Ele também faz a ressalva de que nem toda idéia venha necessariamente a implicar na existência daquilo é idealizado. É patente, na terceira meditação, que existem ideias (enquanto meros produtos da imaginação) e ideias(enquanto representantes dos graus de perfeição do ser, dotado de “realidade objetiva”, sendo efeito de uma causa não menos real, etc). E perfeição, pelo que pude notar de minha leitura das Meditações, não é tomada como uma “ideia” (no sentido cartesiano). Pelo que pude depreender, perfeição é um estado que contempla as múltiplas características (atuais ou potenciais) de um objeto. Se você mostrar o excerto daquilo que ele entende como perfeição, ficaria agradecido.

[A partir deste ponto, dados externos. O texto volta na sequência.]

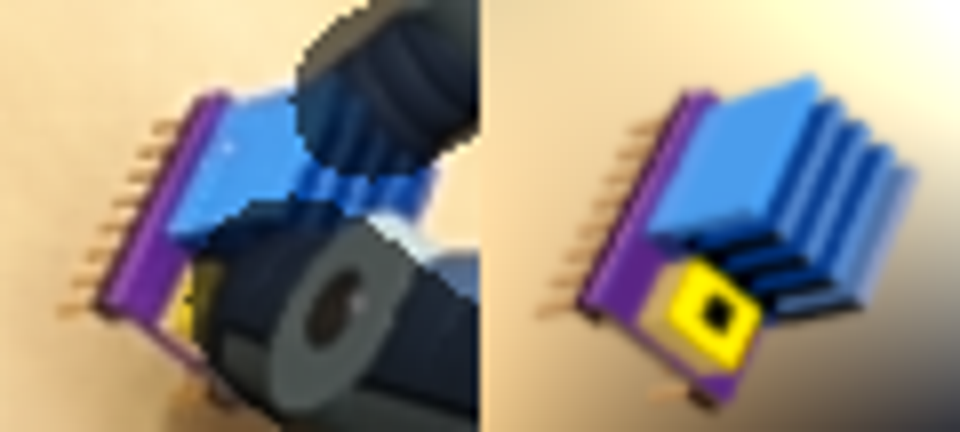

Porém, o francês idealista força a barra ao não abrir mão do princípio da identidade. No exemplo do pedaço de cera, ele diz que a cera se mantém cera em sua forma, extensão, APESAR dela passar por inúmeros processos de transformação, inclusive químicos; ou quando ele fala, na terceira meditação, que se sua vida fosse dividida em inúmeros e pequeninos instantes, cada um TOTALMENTE INDEPENDENTE DO OUTRO, não manteria a sua coesão existencial se não fosse pela ação contínua de Deus, sustentando-o. Pegou pesado, convenhamos
Agora Erik, como leitor do seu blog, gostaria de fazer uma pergunta a vc, ateu e marxista:
Como você dirime o problema das relações de causalidade infinita quanto ao surgimento da Natureza? Vc concebe algo como o primeiro motor aristotélico?
No aguardo por sua resposta e grato pela atenção!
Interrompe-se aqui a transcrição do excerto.